Drake's Bookshelf

Strange Angel, The Otherworldly Life of Rocket Scientist John Whiteside Parsons, by George Pendle, 2005, hardback and paperback editions.



There are nexus points in history, crossroads where unlikely paths come together and then diverge again. At these junctions one can find exotic travelers, people who are not truly famous (or, more likely, who are famous for a time and then forgotten) but who make their marks on the map.

Jack Parsons was a quintessential example of this phenomenon in the middle of the 20th Century. One of the fathers of solid rocket fuel, his experiments with controlled explosions were vital in the development of jet aircraft that helped win World War II. He was a founding member of the core of scientists working at CalTech in the late 30s whose work took man to the moon 30 years later.

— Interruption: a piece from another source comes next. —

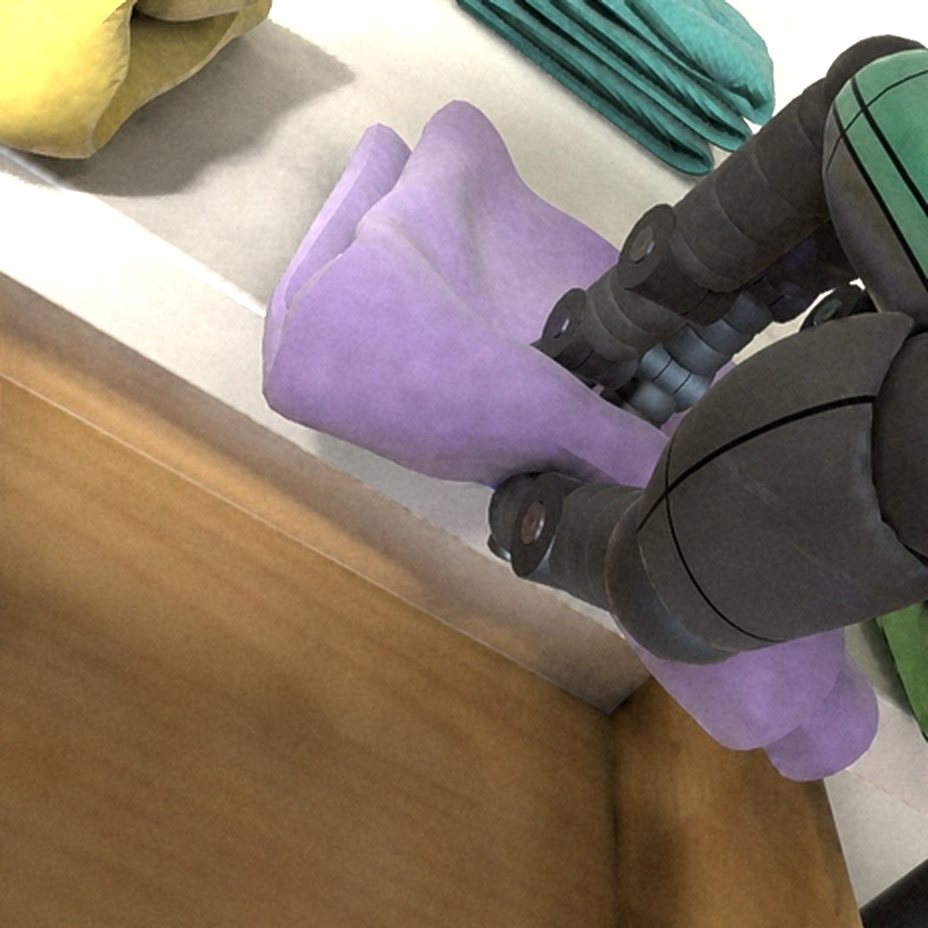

But Jack Parsons had another life too. He was at the center of a group of California magicians who practiced the sex magick taught by Aleister Crowley and he performed epic rituals of ceremonial summoning to bring otherworldly beings into this world. He was also at the fringes of the group of writers, filmmakers, and futurists who helped establish science fiction as a literary genre.  

At the peak of his financial and occult success, he owned a mansion on Orange Street -- a neighborhood of decaying palaces -- where he rented or gave rooms to a whole colony of writers and occultists including L. Ron Hubbard, who seems to have repaid Parsons' hospitality by running off with his girlfriend and a sizable chunk of his spare change. 

Strange Angel is the Parsons' story. It’s the second book written about him, but far superior to Sex and Rockets, by John Carter, which was published in 2000. Pendle's writing is crisp and vivid and makes the diverse topics that filled Parsons' world interesting and understandable, no easy task with rocket science or the esoteric maze of Crowleyite occultism.

I think anyone who has ever been part of a group of science fiction fans will recognize Parsons -- a true seeker after knowledge who perhaps was not equipped with the best judgment skills. Pendle makes the case that Parsons was a modern alchemist, not seeing the distinction between the esoteric knowledge of explosive chemicals and the potential of trans-dimensional entities that hold the keys to hidden knowledge, a true believer that the world is more than it seems if only we push hard enough against the husk of reality.

 A delightful book in every respect about a most fascinating traveler on the roads of 20th Century culture.